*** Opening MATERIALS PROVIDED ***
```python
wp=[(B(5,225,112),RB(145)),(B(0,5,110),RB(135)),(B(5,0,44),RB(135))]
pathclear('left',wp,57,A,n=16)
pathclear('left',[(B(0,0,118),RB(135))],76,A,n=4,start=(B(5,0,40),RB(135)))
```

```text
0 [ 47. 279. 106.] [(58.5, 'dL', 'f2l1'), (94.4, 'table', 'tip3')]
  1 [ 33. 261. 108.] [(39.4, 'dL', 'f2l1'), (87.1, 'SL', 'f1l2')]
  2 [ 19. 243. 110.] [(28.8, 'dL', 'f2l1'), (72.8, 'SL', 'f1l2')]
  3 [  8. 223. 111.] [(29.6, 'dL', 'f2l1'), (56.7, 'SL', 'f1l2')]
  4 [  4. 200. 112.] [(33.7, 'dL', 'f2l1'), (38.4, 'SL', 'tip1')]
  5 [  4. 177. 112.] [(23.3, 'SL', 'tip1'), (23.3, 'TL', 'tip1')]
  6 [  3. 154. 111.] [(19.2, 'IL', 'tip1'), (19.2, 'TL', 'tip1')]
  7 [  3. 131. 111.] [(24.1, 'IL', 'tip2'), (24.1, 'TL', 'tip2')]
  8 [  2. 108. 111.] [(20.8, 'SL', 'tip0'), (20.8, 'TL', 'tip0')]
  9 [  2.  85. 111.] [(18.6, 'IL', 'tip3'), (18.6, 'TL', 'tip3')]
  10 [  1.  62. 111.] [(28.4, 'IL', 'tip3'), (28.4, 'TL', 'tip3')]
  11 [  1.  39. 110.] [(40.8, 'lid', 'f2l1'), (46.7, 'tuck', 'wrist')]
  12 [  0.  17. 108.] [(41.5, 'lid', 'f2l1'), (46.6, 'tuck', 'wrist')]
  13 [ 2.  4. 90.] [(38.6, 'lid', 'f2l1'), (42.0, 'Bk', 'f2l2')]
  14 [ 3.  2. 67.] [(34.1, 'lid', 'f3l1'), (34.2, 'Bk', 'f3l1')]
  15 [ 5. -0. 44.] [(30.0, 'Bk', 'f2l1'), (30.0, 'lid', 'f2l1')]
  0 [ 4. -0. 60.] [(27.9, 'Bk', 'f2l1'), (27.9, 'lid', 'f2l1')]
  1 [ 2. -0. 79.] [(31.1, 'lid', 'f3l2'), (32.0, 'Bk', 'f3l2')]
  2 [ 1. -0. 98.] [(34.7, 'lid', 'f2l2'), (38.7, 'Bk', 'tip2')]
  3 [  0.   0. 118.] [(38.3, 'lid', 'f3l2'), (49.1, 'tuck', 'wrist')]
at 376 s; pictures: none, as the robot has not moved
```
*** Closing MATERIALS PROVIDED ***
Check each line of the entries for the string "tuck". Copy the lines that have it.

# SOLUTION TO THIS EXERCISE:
  11 [  1.  39. 110.] [(40.8, 'lid', 'f2l1'), (46.7, 'tuck', 'wrist')]
  12 [  0.  17. 108.] [(41.5, 'lid', 'f2l1'), (46.6, 'tuck', 'wrist')]
  3 [  0.   0. 118.] [(38.3, 'lid', 'f3l2'), (49.1, 'tuck', 'wrist')]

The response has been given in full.